Я ответил, что нет, к сожалению, не приходилось.
— Может быть, какие-нибудь другие книги Андрея Белого вы читали?
Нет, и других книг этого писателя я тогда, конечно, не читал.
Это, наверно, легко сошло бы мне с рук, если бы я ограничился этим кратким ответом. Но чёрт меня дернул, признавшись, что нет, не читал, сверх того еще и брякнуть:
— Он ведь не входит в программу.
И тут Фогт не выдержал. Лицо его болезненно сморщилось, и он сказал:
— В программу!.. Не входит в программу!.. Боже мой!.. И это говорит человек, желающий стать писателем!
Ни на одного из свидетелей этого моего позора презрительная реплика профессора, как будто, особого впечатления не произвела. Но на меня она подействовала прямо-таки ошеломляюще. Мне вдруг стало очень стыдно. И я твердо решил в тот момент, что никогда больше не буду, получая причитающиеся мне знания, строго дозировать их тем, что входит, а что не входит в программу. Отныне я всегда стремился урвать что-нибудь и «сверх программы». И, кажется, ни разу об этом не пожалел.
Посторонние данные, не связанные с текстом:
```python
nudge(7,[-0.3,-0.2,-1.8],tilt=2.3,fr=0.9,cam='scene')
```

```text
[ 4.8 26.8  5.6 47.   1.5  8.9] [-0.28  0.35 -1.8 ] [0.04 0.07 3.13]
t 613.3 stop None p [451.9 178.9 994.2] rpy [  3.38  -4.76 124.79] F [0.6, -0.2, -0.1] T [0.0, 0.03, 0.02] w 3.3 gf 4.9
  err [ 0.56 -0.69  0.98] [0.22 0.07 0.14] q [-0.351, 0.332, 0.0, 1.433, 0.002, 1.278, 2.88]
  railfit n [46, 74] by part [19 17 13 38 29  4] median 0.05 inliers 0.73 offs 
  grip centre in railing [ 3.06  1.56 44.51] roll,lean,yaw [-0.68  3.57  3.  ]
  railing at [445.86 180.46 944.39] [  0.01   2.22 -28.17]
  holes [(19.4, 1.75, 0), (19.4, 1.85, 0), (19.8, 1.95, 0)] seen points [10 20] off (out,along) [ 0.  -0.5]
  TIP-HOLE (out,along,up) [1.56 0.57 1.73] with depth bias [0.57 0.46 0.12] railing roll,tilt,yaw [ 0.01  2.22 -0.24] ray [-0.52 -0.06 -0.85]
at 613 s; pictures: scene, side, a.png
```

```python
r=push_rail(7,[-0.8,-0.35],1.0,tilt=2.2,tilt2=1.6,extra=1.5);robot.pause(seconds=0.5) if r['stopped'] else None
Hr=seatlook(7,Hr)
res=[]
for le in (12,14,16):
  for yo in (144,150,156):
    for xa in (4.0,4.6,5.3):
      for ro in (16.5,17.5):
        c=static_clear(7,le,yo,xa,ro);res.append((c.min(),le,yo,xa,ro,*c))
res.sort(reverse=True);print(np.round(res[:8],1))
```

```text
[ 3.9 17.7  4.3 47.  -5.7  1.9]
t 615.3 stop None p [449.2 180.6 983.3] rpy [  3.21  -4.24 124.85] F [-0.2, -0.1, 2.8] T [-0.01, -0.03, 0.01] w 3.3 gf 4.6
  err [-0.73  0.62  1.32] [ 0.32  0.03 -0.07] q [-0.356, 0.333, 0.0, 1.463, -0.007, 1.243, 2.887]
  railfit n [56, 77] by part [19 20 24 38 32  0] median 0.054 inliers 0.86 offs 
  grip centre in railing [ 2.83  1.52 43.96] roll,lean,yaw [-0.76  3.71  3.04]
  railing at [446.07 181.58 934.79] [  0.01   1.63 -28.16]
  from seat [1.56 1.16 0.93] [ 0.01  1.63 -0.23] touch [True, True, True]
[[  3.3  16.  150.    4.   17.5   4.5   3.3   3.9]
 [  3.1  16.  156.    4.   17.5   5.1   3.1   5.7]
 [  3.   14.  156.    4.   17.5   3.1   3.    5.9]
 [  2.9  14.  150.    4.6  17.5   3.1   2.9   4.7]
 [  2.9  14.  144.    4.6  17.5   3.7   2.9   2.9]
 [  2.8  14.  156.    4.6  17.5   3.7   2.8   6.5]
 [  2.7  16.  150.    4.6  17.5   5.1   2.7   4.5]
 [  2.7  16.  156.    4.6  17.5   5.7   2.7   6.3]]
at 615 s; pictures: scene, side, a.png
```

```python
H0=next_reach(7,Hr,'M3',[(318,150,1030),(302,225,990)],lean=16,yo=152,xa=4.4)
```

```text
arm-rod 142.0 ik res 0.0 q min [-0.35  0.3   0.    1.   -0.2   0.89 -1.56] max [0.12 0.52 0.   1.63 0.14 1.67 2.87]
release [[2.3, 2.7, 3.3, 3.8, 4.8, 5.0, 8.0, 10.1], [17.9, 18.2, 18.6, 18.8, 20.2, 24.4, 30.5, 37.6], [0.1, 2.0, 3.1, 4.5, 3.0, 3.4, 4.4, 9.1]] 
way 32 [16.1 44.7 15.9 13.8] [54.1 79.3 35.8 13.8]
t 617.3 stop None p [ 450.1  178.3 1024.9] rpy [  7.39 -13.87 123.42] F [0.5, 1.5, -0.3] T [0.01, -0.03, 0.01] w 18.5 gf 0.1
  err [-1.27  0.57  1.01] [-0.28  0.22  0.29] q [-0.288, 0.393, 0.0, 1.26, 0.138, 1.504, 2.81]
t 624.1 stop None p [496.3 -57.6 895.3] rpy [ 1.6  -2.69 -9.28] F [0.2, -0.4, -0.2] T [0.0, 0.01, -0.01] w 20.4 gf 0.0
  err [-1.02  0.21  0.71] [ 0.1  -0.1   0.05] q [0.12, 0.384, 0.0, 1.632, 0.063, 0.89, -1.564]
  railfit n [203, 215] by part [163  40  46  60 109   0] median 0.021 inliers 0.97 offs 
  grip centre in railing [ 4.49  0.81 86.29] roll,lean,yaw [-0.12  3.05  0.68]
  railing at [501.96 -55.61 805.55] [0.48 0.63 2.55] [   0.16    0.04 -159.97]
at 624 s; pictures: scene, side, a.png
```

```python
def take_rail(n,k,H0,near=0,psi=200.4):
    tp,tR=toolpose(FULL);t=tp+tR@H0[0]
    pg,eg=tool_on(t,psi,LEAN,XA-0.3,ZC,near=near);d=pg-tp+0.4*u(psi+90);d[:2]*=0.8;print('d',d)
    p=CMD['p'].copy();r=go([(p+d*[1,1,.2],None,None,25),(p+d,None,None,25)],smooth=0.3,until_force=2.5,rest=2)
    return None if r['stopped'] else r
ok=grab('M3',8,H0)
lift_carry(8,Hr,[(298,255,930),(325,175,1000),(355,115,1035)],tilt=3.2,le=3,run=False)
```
Кроме, разве, одного случая.
Дело шло к госэкзаменам, которых все мы очень боялись. Прорех в моем образовании было множество. Но больше всего я боялся экзамена по марксизму-ленинизму. С истматом и диаматом я еще как-то рассчитывал справиться. Но вопроса по истории партии я страшился пуще огня. Запомнить все партийные съезды, да что там на каком съезде решалось представлялось мне просто немыслимым. (Очевидно, из-за полного отсутствия интереса ко всем этим делам. Интерес этот у меня потом прорезался. Но гораздо позже, когда мною вдруг овладело желание узнать, как всё это происходило на самом деле.)
Итак, трепеща перед экзаменом по марксизму и желая подготовиться к этому суровому испытанию как можно лучше, я раздобыл где-то лекции для Высшей партийной школы и вызубрил их, как попка, от корки до корки.
На экзамене мне достался вопрос о коллективизации. Я отвечал гладко, и члены государственной комиссии, слушая меня, улыбались и благосклонно кивали. И вдруг из меня выскочило:
— В целях активизации участия крестьянской бедноты в процессе ликвидации кулачества как класса было спущено постановление, согласно которому трудящийся крестьянин, разоблачивший затаившегося кулака, получал двадцать пять процентов конфискуемого у него имущества…
В рядах членов государственной комиссии прошло какое-то шевеление. Председатель жестом остановил мою речь и спросил:
— Откуда вам это известно?
— Что? — не понял я.
— А вот про эти двадцать пять процентов?
— Я прочел об этом, — гордясь собою, сообщил я, — в лекциях Емельяна Ярославского для Высшей партийной школы.
Члены комиссии опять как-то странно между собою зашептались.
— А зачем вам понадобилось читать эти лекции? — спросил председатель.
— Как зачем? — удивился я. — Мне хотелось получше подготовиться.